Was ich sage, entscheidet oft über Wohl und Wehe!

  1. Durch das, was du weitergibst, wächst du selbst: „Wer anderen zu trinken gibt, wird selbst erquickt.“ (11,25)
  2. Ich bin Herr über die Worte, die ich behalte, Sklave über diejenigen, die rausrutschen: „Wer unbedacht schwatzt, der verletzt wie ein durchbohrendes Schwert; die Zunge der Weisen aber ist heilsam.“ (12,18)
  3. Schütze Schwächere: „Wer den Schwachen unterdrückt, der lästert seinen Schöpfer.“ (Spr 14,31)
  4. Wie kann ich spannungsgeladene Situationen entschärfen? „Eine sanfte Antwort wendet den Grimm ab, ein verletzendes Wort aber reizt zum Zorn.“ (Spr 15,1)

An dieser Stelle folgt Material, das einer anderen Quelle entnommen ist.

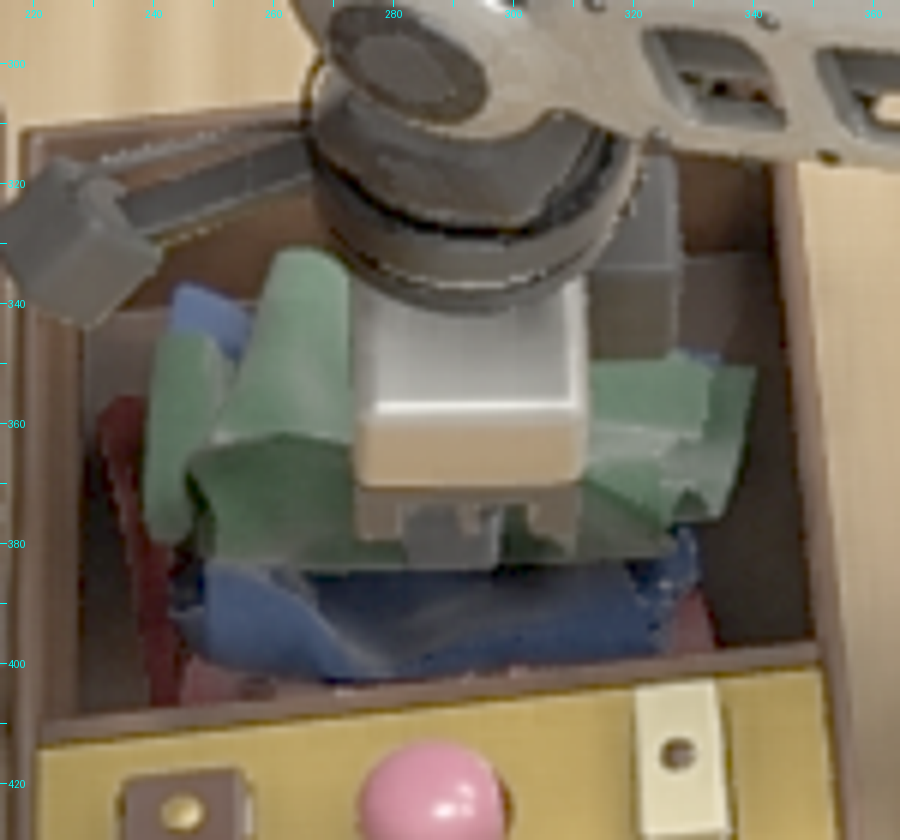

  5. Hole dir Rat ein: „Wo keine Beratung ist, da scheitern Pläne.“ (Spr 15,22)
  6. Höre genau zu: „Wer antwortet, bevor er gehört hat, dem ist es Torheit und Schande.“ (Spr 18,13)
  7. Beweise Treue statt grosse Ankündigungen zu machen: „Die meisten Menschen rühmen ihre Güte; wer findet aber einen treuen Mann?“ (Spr 20,3)
  8. Sei vorsichtig von Missgünstigen zu profitieren: „Iss nicht das Brot eines Missgünstigen.“ (Spr 23,6)
  9. Achte darauf, mit wem du (freiwillig) Umgang pflegst: „Geselle dich nicht zu den Weinsäufern.“ (Spr 23,20)
  10. Manche scheinen mit krummen Wegen durchzukommen: „Beneide böse Menschen nicht und begehre nicht, mit ihnen zusammen zu sein.“ (Spr 24,1)
  11. Dein Widersacher unterliegt? „Freue dich nicht über den Fall deines Feindes.“ (Spr 24,17)
  12. Manchmal ist einfach ehrliche Rückmeldung angesagt: „Besser Zurechtweisung, die aufdeckt, als Liebe, die verheimlicht.“ (Spr 27,5)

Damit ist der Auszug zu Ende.